One of the great things about CrossFit is that the movements are functional, full body compound movements, which nearly always include an element of core control, so you’re already training your core more than if you were doing bodybuilding on the machine weights.  

Depending on your goals, it might be prudent to add in some extra core training if you struggle with particular movements. For example; gymnastics kipping. Always try to keep your additional core work as close to the skill you’re working on. For example; hanging leg raises would transfer to kipping better than a plank.  

In terms of fitting it in, there’s no real wrong answer, besides just before really heavy lifting, which you don’t want to do with a fatigued core.
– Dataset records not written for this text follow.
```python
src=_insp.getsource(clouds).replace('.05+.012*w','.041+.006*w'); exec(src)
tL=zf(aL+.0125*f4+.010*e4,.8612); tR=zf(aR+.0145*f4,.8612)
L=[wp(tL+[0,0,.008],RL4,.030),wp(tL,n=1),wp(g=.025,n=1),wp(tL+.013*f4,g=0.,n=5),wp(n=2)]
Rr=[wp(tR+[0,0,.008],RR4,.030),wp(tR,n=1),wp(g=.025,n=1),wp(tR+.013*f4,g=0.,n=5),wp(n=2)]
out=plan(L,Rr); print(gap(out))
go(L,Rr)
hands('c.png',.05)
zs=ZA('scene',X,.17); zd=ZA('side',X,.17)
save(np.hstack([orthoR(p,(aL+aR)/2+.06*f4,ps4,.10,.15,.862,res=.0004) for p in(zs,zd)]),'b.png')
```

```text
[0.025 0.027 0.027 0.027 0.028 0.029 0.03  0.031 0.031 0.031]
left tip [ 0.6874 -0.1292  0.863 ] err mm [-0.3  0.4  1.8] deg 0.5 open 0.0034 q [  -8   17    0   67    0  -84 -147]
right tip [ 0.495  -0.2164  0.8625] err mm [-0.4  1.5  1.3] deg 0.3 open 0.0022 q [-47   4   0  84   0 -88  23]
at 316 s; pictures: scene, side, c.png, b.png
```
After class, at home, in Open gym are all great times to get it in, practice makes perfect!

What are the most common injuries (or single most common) that CrossFitters present with in clinic?  Why are they so prevalent?
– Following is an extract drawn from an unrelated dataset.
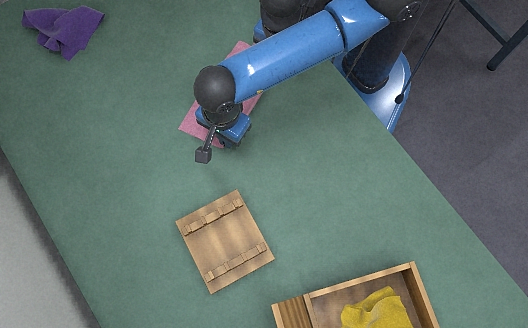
The nature of CrossFit makes this question quite hard to answer! There are so many different types of fitness tested by a CrossFit workout, and it requires control and strength in varied ranges of movement. The good thing about this is that CrossFit is less repetitive than other sports, and this repetition often leads to common strains and injuries, like 'Runner's knee' or 'tennis elbow'.

Wouldn't it be great if this meant that CrossFitters didn't get injured as often as other athletes? Unfortunately, that's not the case. While there isn't a single body part that is commonly injured in CrossFit, we do see a lot of tendon issues in both casual CrossFitters and pro-athletes. A tendon is a structure that connects muscle to bone and assists muscle contraction, allowing your joints to move. Tendons can become over-stressed when required to work hard in a range that they haven't been adequately prepared for. For example, if you find your knee hurts at the front after performing pistols repetitively in workouts, this could be because you haven't adequately prepared the patellar (knee cap) tendon with single-leg accessory exercises beforehand.

When tendon problems occur, aside from making sure the tendon itself is healthy and healing properly, one of the most important parts of treatment is assessing an athlete's current training programme. We want to make sure that accessory work isn't only focusing on general strength and mobility but is preparing the body for that athlete's specific performance needs.

Is there an easy way to distinguish between good pain and bad pain?

Unfortunately, the short answer is no. If we're talking about the type of pain a healthy athlete might experience during a hard session, specifically muscular stress and fatigue, then context and judgment are the best indicators of the nature of that pain. Knowing and respecting your capabilities, for example: how much cardiovascular and resistance training demand your body can cope with, is the best way to make an informed decision about whether you should stop or keep pushing through.

When pain is associated an injury or illness, things get a bit more complicated. We know from scientific research that pain is a perception rather than a sensation. This means that pain is not only the result of a physical structure being damaged; instead, it's a complex puzzle pieced together by the nervous system, using information from the body's sensations, memories and expectations. This process is such a fast, automated reaction that we are only aware of the final product: pain.

Assessing which factors are influencing pain is essential for the effective management and treatment of sports injuries. It is also important to remember that pain isn't only a symptom. If pain persists for a long period of time, it can become the problem itself. We call this process sensitisation, and this is associated with a lower threshold for pain. This is why it's always better to take charge of your recovery sooner rather than later - it's a lot easier to prevent further injury than it is to undo months of damage!